I want to transfer between two planets using Hohmann transfers and the patched conic approach. However, I am struggling to figure out how long I have to wait at the starting planet (say Uranus) until I can return home (to Earth). I am choosing Uranus because earth's orbit is many times shorter than it.

What I have so far is that I need the initial angle between the planets when I arrived at Uranus on the transit from Earth, and I need something about the relative angular rates of both Earth and Uranus. But, nothing that I am coming up with gives me a reasonable answer. Many give me negative time values.

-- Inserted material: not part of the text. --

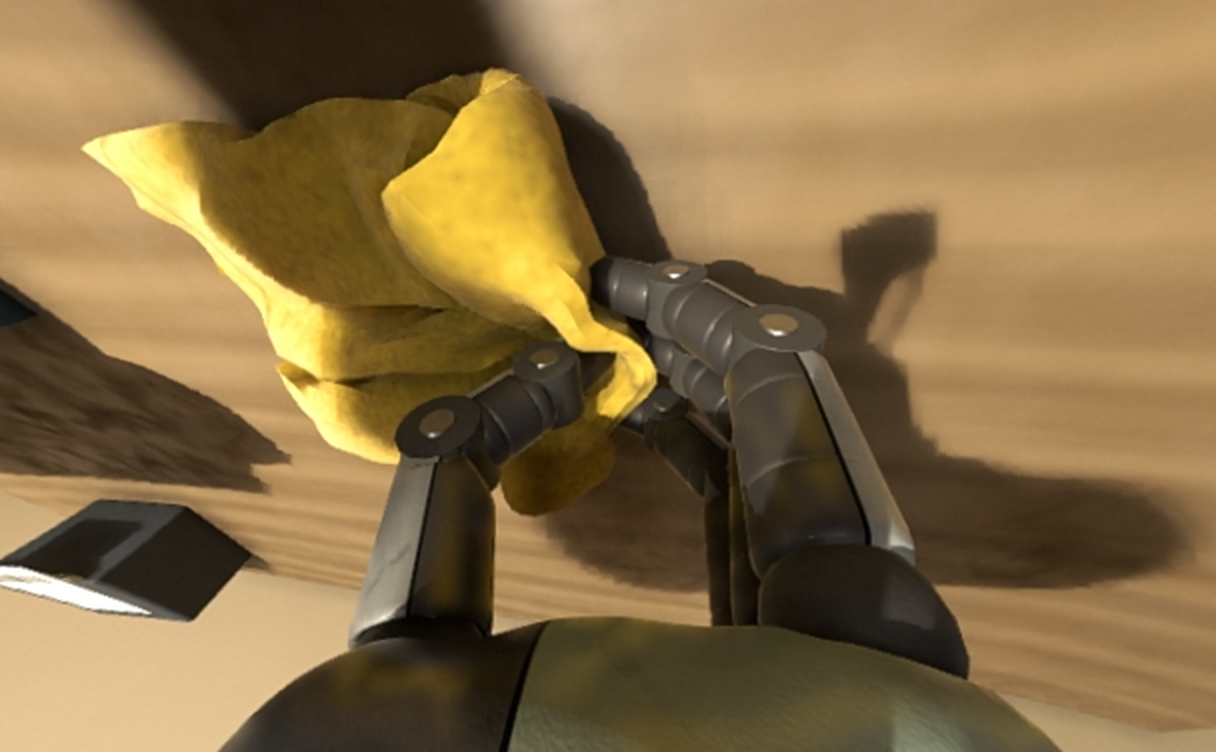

From Eq. 22 on page 11 of lecture #6 notes from Virginia Tech's Astromechanics course AOE4134, I was able to find an equation:

$$ wait\ time =\frac{\phi_0+\omega_1*t_{transfer}-\pi}{\omega_2 - \omega_1}, $$


  • The initial angular separation between Earth and Uranus when the craft arrives at Uranus is $ \phi_0$

  • $\omega_1$ is the angular rate of Earth.

  • $\omega_2$ is the angular rate of Uranus.

  • $t_{transfer}$ is the time to transfer between the planets on the Hohmann orbit.

The problem with this is that it gives me a negative time and I don't know how I am misunderstanding it to get the wrong time.

TLDR: I need an equation that will give me how long I have to wait at a planet to transfer to another planet.

  • $\begingroup$ Interesting question! Can you add a mention, citation, or link to where you found the equation? Thanks! $\endgroup$
    – uhoh
    Commented Feb 23, 2018 at 0:37
  • $\begingroup$ I pulled the equation from Lecture 6 Page 11. The main website is a class on astromechanics that was taught at virginia tech. the link is: www.dept.aoe.vet.edu/~lutze/AOE4134 $\endgroup$ Commented Feb 23, 2018 at 16:32
  • $\begingroup$ Thanks, these are great! "add" means add to the question, since in SE comments should be considered temporary and could be removed in the future. This doesn't happen often, but if it's important information always put it back into the original post. $\endgroup$
    – uhoh
    Commented Feb 23, 2018 at 23:56

2 Answers 2


I'm merely a KSP player, not NASA but I think I understand the problem here:

Looking at the numerator of your equation you are working backwards from the planned arrival. Hence the -Pi term because the departure is Pi radians before the arrival. The other terms could be small--thus driving the numerator negative.

What does this mean? You missed the launch window. (Yeah, you might not have had a chance to catch it.)

Solution? Wait for the next launch window. I'm going on shaky ground here but I think the answer is to add 2 * Pi to the numerator.


I looked at those lecture #6 notes. You aren't quoting equation 22 as it is written in the notes. Your denominator will always be negative (earth's angular rate being greater than Uranus'), In equation 22 the pi term is (1+2k)pi, where k can be chosen positive or negative to make the signs work out. Does that help?